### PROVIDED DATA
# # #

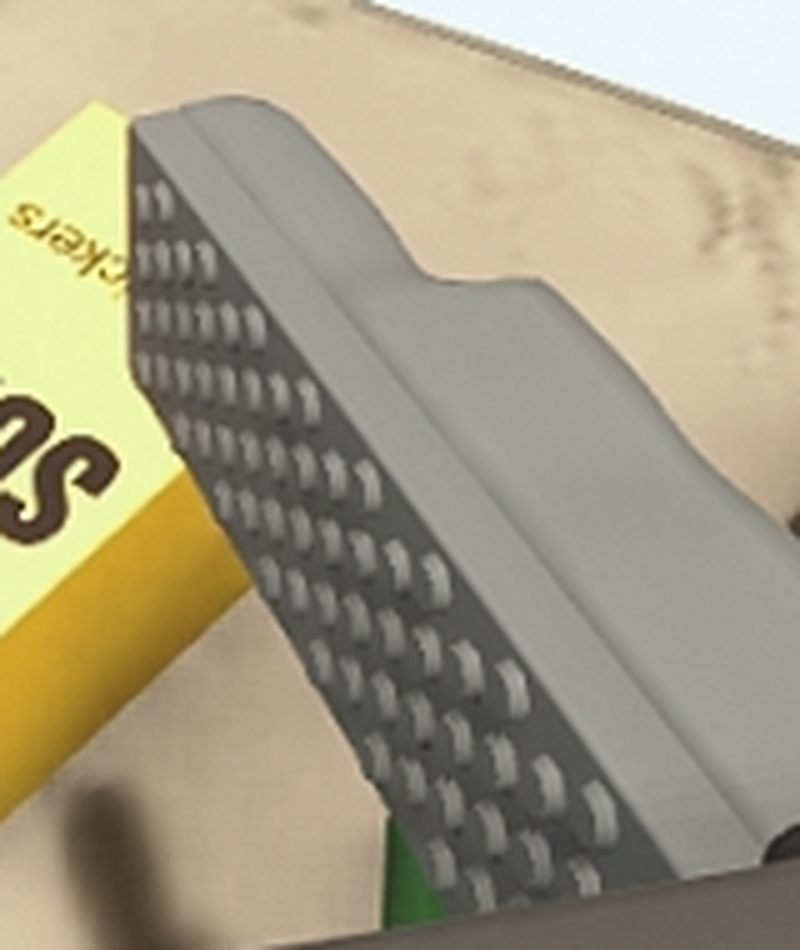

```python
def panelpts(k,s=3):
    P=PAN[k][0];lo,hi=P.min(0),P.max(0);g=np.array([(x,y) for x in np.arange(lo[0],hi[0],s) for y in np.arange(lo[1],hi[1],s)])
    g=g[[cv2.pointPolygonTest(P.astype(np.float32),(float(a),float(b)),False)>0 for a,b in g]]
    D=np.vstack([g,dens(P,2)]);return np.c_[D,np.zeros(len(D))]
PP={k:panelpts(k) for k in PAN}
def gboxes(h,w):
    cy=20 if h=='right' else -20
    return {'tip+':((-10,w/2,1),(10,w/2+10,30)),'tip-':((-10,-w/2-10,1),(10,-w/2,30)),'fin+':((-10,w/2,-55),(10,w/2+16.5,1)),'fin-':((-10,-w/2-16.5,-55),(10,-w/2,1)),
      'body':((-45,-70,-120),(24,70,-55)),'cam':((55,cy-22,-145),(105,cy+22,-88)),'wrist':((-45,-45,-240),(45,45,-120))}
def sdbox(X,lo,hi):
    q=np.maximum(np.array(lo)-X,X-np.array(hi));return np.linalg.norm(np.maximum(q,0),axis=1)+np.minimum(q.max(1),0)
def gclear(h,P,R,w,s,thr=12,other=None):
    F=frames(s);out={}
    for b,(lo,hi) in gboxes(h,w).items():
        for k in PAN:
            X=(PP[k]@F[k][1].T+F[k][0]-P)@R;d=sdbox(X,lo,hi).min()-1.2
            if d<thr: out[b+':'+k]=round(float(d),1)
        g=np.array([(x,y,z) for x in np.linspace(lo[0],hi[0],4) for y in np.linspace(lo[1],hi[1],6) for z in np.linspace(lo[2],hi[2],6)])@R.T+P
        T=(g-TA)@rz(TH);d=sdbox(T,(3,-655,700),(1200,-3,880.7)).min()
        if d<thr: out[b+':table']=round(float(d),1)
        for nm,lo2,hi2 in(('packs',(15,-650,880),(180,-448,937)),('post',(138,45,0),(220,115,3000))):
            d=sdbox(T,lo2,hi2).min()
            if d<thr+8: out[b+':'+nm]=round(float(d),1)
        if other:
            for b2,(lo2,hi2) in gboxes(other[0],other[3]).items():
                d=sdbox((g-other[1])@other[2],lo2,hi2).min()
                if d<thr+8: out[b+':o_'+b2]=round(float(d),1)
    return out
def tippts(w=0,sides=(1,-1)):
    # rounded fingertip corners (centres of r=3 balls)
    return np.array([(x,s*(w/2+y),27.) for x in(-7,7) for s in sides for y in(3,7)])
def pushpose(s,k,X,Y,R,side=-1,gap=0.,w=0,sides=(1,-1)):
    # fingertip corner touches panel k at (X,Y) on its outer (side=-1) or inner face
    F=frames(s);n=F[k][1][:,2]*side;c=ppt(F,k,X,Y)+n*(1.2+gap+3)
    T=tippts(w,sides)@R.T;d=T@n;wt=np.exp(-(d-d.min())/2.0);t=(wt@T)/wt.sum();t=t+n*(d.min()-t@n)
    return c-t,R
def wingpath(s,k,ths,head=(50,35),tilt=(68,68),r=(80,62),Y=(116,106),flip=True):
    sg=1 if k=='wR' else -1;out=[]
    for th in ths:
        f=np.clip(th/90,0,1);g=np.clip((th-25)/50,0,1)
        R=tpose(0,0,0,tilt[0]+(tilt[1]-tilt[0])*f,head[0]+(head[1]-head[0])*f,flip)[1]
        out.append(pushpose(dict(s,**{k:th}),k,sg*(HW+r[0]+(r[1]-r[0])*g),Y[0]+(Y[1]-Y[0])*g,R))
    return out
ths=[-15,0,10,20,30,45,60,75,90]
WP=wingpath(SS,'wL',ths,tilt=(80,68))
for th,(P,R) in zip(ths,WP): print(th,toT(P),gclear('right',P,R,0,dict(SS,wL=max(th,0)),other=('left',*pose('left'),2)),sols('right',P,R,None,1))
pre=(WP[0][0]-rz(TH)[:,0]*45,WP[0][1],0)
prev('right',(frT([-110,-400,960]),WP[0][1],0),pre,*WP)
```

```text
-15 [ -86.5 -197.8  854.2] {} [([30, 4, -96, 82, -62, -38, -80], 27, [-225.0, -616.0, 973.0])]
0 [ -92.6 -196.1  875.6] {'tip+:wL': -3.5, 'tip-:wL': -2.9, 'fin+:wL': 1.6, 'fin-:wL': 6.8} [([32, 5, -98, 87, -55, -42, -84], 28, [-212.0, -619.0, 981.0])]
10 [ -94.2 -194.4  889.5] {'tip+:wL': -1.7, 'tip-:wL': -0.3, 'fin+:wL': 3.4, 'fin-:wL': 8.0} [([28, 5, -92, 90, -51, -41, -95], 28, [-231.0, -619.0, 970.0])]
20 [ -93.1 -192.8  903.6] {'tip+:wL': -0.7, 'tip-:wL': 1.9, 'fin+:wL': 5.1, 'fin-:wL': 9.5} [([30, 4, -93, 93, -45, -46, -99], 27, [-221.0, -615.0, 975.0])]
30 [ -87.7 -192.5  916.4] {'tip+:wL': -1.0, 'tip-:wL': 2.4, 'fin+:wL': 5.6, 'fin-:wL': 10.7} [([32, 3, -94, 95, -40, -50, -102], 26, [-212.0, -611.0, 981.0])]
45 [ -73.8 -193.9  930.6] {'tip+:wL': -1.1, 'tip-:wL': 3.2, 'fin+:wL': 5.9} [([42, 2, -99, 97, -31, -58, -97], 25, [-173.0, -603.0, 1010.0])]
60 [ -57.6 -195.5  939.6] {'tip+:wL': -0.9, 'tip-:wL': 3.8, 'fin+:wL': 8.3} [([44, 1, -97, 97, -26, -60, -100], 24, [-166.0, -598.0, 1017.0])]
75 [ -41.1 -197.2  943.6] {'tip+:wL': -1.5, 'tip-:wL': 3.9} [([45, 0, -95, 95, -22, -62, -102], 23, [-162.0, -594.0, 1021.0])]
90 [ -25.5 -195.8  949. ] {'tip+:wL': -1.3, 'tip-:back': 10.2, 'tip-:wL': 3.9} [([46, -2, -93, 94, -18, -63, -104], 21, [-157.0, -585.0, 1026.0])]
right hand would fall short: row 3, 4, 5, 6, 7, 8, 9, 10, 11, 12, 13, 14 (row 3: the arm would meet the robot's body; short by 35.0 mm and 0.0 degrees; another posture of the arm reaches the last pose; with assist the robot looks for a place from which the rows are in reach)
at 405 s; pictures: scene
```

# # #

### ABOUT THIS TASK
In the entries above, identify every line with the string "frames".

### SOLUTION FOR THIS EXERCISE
    F=frames(s);out={}
    F=frames(s);n=F[k][1][:,2]*side;c=ppt(F,k,X,Y)+n*(1.2+gap+3)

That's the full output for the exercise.